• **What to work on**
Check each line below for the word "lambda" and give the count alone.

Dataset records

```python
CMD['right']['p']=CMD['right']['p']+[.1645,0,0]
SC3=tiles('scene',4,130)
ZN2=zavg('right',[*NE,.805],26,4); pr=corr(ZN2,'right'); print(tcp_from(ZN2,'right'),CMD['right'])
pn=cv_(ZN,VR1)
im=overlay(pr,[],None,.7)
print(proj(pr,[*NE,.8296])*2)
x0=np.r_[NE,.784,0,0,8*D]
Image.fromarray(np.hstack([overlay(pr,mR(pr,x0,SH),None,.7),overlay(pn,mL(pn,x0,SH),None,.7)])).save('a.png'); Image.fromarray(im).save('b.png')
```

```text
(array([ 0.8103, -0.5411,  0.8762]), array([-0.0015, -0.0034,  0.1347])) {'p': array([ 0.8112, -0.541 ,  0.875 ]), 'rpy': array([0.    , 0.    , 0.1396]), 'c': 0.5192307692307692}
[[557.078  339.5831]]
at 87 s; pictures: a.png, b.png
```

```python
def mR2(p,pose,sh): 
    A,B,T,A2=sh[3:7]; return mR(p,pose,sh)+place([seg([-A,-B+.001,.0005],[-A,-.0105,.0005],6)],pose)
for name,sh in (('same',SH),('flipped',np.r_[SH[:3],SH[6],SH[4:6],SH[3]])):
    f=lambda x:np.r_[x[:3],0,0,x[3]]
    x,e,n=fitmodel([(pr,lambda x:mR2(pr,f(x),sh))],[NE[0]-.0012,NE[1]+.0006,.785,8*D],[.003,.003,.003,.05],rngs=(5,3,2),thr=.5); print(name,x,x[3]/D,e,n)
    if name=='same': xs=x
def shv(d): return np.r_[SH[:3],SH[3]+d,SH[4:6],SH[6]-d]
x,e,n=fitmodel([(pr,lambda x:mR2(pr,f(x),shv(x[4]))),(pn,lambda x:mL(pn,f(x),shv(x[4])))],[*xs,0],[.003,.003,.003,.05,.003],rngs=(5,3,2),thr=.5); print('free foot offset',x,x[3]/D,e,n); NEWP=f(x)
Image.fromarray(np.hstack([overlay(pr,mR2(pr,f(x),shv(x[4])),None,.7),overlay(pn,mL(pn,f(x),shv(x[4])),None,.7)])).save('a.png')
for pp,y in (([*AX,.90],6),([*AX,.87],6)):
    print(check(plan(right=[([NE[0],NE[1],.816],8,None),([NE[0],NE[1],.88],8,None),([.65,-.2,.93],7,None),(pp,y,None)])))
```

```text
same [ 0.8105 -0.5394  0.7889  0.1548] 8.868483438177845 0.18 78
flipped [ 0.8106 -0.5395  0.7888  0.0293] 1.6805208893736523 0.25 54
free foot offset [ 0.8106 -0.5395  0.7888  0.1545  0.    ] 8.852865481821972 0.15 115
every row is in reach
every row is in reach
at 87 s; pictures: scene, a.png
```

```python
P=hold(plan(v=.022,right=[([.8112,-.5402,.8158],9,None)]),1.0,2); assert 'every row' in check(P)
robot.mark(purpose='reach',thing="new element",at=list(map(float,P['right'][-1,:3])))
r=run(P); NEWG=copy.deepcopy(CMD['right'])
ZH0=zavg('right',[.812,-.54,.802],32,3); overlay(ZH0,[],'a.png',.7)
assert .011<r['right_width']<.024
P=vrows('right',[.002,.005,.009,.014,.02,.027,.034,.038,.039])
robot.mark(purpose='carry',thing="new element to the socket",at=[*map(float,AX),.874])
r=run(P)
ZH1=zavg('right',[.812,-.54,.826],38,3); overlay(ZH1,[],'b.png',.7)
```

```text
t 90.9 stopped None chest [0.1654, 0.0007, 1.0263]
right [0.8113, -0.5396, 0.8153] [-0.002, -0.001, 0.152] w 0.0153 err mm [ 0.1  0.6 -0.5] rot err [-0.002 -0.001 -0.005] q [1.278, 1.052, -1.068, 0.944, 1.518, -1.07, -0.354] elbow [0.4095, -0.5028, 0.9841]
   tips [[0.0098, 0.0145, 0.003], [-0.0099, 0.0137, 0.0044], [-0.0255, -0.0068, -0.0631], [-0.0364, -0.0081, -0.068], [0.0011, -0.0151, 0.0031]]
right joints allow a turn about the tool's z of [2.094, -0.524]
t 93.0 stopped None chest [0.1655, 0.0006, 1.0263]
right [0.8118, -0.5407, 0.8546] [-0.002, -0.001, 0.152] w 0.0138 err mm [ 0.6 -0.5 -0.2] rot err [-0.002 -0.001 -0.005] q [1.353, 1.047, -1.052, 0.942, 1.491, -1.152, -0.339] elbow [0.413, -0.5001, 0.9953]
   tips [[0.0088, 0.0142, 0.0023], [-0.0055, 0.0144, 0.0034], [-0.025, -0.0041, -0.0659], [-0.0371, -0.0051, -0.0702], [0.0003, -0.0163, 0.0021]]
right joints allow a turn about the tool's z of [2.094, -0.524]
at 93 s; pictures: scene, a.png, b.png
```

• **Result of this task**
3